И опять, в который уже раз, вся надежда была на него. Не на трофейного хищника, что лежал беспомощно на брюхе, и не на гибридного «юнкерса», который ещё надо было собрать из двух поломанных. А на этого простого, выцветшего на солнце «трудягу». Ему предстояло тащить нас ночью, через степное небо, кишащее «охотниками», к вросшему в землю авианосцу.

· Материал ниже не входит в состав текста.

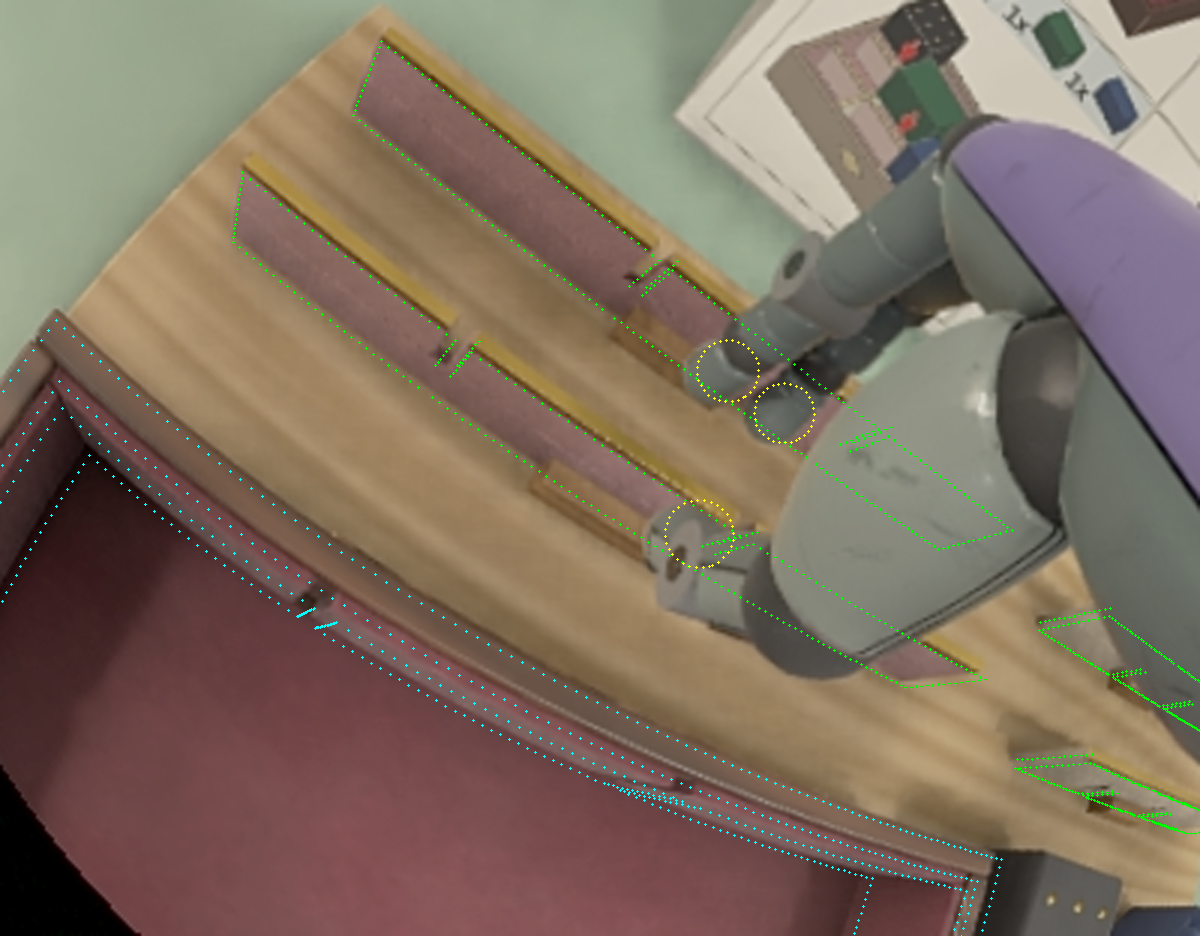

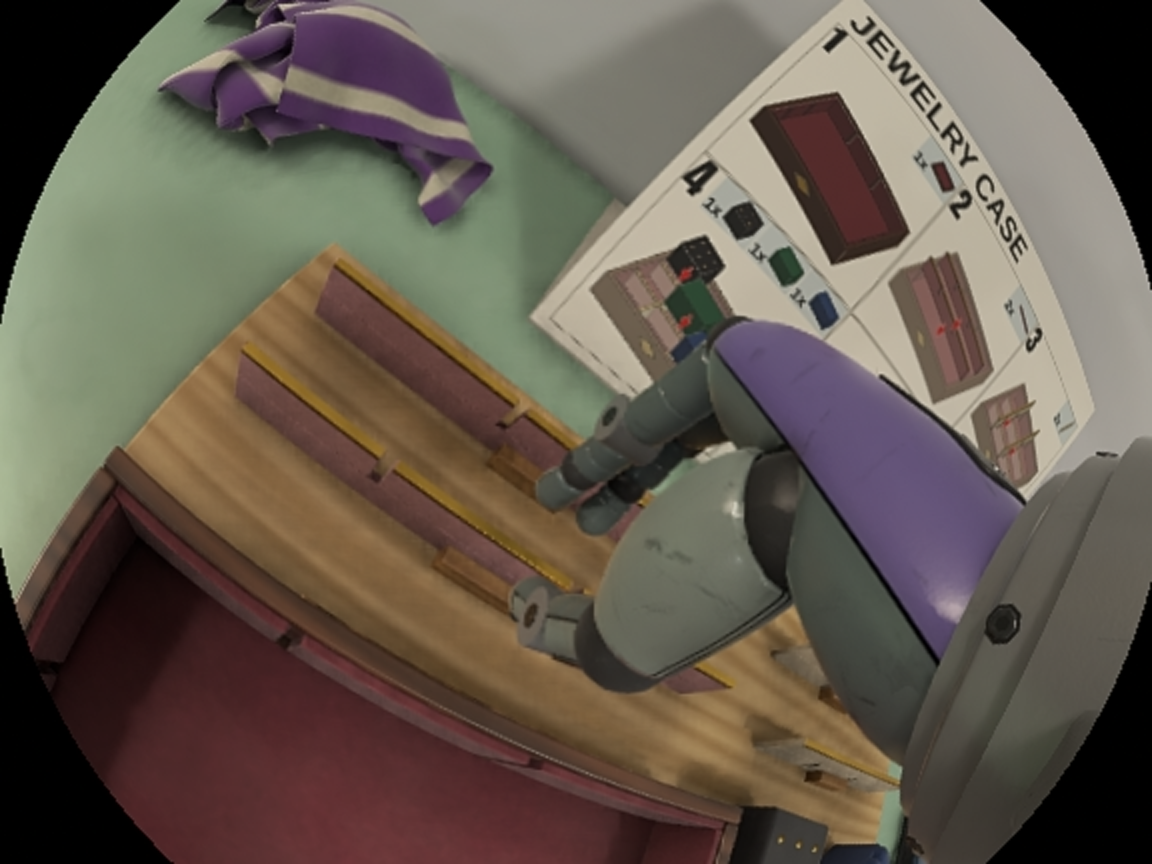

В этом мире вообще всё было шиворот-навыворот. Самые сложные, самые совершенные машины выходили из строя от первой же царапины, а эта бипланная «лоханка», собранная, казалось, по чертежам из школьного учебника, оказывалась незаменимой. Она не поражала мощью, не пугала скоростью. Она просто работала. Изо дня в день. И в этой её простой, утомительной работе было больше настоящей, железной надежности, чем во всей хищной мощи «Мессершмитта».
Дядя Саша, шедший рядом, будто поймал ход моих мыслей. Не глядя на меня, он хрипло бросил:
– Заправлен, проверен. Ждёт. На нём хоть знаешь что отвалится, подготовиться можно, предусмотреть. А не гадаешь, как у фрицев.
В его словах не было восхищения. Была констатация факта, такая же прочная и неоспоримая, как и сам самолёт, к которому мы подходили. И почему-то именно сейчас, глядя на его потертые плоскости, я чувствовал себя спокойнее, чем при виде любого другого, более грозного летательного аппарата.
Мы подошли ближе. У самого шасси «Ан-2», прямо на канистрах из-под бензина, сидели двое механиков. Молодой, и постарше, с лицом, перемазанным в масле. Они о чём-то тихо переговаривались, и между пальцами у обоих тлели толстые, дымные «бычки» самокруток.
Увидев нас, они замерли на секунду, потом судорожно дёрнулись. «Бычки» полетели в пыль и были мгновенно растоптаны грубыми подошвами. Они встали, вытянувшись, как на поверке, виновато и глупо улыбаясь.
Дядя Саша остановился, его взгляд скользнул по растоптанным окуркам, потом по канистрам, на которых они только что сидели. Я мысленно приготовился к взрыву привычного, раскатистого мата, который бы поставил этих «сорванцов» в позу на полчаса. Но дядя Саша только тяжело вздохнул, будто устав от вечной человеческой глупости, и пробормотал себе под нос, не повышая голоса:
– Ну да, конечно. Курите. Взорвётся – прямо на канистре в космос и полетите. Без всякого самолёта.
Механики переглянулись, не зная, смеяться им или ещё больше испугаться. Я понял – сегодня им фантастически повезло. Обычно за такое дядя Саша с говном ровнял, но сейчас в его голосе не было ярости, только усталое, почти бытовое раздражение. Хорошее настроение шло от удачного запуска «Мессера». Оно и спасло ребят от серьёзной взбучки.
– Самолёт к вылету готов? – спросил дядя Саша уже обычным, деловым тоном, отгоняя разговор о вопиющей безалаберности.
– Так точно! – бодро отрапортовал старший. – Заправлен полностью, масло проверено, системы обслужены!
– Ну, и хорошо, – кивнул дядя Саша. – И чтоб я больше не видел… – он ткнул пальцем в сторону растоптанных окурков, и в его глазах на секунду мелькнула знакомая стальная искорка, – такого бардака. Понятно?
– Так точно! – хором ответили механики, явно радуясь, что отделались лёгким испугом.